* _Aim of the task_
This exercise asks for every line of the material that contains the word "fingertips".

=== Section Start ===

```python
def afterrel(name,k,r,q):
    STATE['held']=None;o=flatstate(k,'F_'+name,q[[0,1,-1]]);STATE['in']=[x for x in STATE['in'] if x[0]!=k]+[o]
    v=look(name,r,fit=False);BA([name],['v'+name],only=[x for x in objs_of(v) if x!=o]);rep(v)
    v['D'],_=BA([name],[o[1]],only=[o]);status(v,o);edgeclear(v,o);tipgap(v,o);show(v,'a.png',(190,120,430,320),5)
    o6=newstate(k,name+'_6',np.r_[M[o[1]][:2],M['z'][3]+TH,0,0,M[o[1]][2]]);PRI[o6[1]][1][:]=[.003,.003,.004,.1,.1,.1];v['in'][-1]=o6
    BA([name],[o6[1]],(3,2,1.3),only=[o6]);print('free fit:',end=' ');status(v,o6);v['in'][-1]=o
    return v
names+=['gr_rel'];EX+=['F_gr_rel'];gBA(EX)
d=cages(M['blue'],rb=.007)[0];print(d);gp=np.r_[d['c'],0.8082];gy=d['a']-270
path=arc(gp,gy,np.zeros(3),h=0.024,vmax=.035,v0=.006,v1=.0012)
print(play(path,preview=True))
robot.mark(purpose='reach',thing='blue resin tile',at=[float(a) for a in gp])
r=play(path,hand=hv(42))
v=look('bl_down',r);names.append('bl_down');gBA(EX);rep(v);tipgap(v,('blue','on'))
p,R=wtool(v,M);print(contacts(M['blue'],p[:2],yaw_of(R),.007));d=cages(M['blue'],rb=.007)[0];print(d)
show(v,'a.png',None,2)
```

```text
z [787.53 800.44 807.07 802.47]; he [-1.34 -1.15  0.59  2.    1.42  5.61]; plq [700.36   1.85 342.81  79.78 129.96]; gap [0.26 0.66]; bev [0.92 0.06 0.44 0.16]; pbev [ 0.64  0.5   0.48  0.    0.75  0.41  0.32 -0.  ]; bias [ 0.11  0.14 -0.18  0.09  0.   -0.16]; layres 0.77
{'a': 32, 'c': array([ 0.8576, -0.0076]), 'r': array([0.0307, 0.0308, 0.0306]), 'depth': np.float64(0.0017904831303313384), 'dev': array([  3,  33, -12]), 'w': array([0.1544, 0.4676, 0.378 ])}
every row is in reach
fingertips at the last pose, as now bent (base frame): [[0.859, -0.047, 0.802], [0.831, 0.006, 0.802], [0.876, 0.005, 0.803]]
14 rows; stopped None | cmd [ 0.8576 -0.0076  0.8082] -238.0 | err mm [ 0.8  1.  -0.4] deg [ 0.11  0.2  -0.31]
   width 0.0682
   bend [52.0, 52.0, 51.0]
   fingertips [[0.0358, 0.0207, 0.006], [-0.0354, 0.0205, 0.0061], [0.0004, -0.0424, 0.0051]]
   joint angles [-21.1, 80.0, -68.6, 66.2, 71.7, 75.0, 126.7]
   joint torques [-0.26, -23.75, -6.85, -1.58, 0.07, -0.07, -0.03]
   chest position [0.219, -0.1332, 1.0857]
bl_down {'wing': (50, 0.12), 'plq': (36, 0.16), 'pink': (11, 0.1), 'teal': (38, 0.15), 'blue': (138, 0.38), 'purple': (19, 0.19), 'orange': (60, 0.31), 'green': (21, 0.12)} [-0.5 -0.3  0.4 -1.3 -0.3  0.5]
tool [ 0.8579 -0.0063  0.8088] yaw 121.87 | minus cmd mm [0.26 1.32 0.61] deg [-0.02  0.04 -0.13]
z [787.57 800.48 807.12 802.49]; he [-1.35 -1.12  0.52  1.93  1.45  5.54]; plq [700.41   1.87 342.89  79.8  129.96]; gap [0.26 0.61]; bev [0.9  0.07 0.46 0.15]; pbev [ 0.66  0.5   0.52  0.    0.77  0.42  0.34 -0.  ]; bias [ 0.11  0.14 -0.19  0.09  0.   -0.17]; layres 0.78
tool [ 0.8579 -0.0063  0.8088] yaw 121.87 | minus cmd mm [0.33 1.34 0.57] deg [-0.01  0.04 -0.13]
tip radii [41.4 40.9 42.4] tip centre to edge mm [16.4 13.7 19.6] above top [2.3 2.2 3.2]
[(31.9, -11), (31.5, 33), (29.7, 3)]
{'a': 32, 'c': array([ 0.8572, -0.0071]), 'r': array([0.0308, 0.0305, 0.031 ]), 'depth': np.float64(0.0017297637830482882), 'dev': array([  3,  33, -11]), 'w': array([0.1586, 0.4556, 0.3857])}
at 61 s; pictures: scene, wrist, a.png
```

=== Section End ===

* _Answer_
fingertips at the last pose, as now bent (base frame): [[0.859, -0.047, 0.802], [0.831, 0.006, 0.802], [0.876, 0.005, 0.803]]
   fingertips [[0.0358, 0.0207, 0.006], [-0.0354, 0.0205, 0.0061], [0.0004, -0.0424, 0.0051]]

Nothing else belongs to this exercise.